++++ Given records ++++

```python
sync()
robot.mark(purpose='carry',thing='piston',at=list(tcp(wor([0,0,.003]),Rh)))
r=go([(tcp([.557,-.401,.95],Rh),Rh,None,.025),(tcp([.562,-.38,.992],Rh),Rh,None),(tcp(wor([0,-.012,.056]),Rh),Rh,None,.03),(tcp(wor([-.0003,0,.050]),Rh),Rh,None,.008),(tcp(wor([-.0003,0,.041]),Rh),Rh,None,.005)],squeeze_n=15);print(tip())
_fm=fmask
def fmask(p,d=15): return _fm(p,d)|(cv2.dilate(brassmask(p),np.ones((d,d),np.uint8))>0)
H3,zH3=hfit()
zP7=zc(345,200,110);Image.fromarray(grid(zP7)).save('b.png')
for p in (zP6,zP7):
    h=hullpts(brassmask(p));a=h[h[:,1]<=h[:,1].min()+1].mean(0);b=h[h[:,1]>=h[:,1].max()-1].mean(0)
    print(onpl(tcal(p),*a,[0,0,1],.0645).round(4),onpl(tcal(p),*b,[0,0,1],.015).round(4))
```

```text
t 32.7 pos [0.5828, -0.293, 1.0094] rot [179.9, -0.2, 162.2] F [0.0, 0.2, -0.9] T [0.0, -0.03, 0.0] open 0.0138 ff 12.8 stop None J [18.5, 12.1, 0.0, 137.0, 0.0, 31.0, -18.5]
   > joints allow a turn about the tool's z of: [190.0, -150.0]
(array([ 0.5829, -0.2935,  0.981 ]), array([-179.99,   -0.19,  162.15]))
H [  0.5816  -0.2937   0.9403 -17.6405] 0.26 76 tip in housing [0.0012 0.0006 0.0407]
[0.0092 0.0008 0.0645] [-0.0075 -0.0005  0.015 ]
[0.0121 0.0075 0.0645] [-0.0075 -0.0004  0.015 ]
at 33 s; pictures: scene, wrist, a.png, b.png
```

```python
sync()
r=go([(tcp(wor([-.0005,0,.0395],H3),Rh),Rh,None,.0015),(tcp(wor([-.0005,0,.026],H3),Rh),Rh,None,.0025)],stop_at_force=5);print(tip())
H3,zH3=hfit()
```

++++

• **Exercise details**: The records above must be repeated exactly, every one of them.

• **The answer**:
```python
sync()
robot.mark(purpose='carry',thing='piston',at=list(tcp(wor([0,0,.003]),Rh)))
r=go([(tcp([.557,-.401,.95],Rh),Rh,None,.025),(tcp([.562,-.38,.992],Rh),Rh,None),(tcp(wor([0,-.012,.056]),Rh),Rh,None,.03),(tcp(wor([-.0003,0,.050]),Rh),Rh,None,.008),(tcp(wor([-.0003,0,.041]),Rh),Rh,None,.005)],squeeze_n=15);print(tip())
_fm=fmask
def fmask(p,d=15): return _fm(p,d)|(cv2.dilate(brassmask(p),np.ones((d,d),np.uint8))>0)
H3,zH3=hfit()
zP7=zc(345,200,110);Image.fromarray(grid(zP7)).save('b.png')
for p in (zP6,zP7):
    h=hullpts(brassmask(p));a=h[h[:,1]<=h[:,1].min()+1].mean(0);b=h[h[:,1]>=h[:,1].max()-1].mean(0)
    print(onpl(tcal(p),*a,[0,0,1],.0645).round(4),onpl(tcal(p),*b,[0,0,1],.015).round(4))
```

```text
t 32.7 pos [0.5828, -0.293, 1.0094] rot [179.9, -0.2, 162.2] F [0.0, 0.2, -0.9] T [0.0, -0.03, 0.0] open 0.0138 ff 12.8 stop None J [18.5, 12.1, 0.0, 137.0, 0.0, 31.0, -18.5]
   > joints allow a turn about the tool's z of: [190.0, -150.0]
(array([ 0.5829, -0.2935,  0.981 ]), array([-179.99,   -0.19,  162.15]))
H [  0.5816  -0.2937   0.9403 -17.6405] 0.26 76 tip in housing [0.0012 0.0006 0.0407]
[0.0092 0.0008 0.0645] [-0.0075 -0.0005  0.015 ]
[0.0121 0.0075 0.0645] [-0.0075 -0.0004  0.015 ]
at 33 s; pictures: scene, wrist, a.png, b.png
```

```python
sync()
r=go([(tcp(wor([-.0005,0,.0395],H3),Rh),Rh,None,.0015),(tcp(wor([-.0005,0,.026],H3),Rh),Rh,None,.0025)],stop_at_force=5);print(tip())
H3,zH3=hfit()
```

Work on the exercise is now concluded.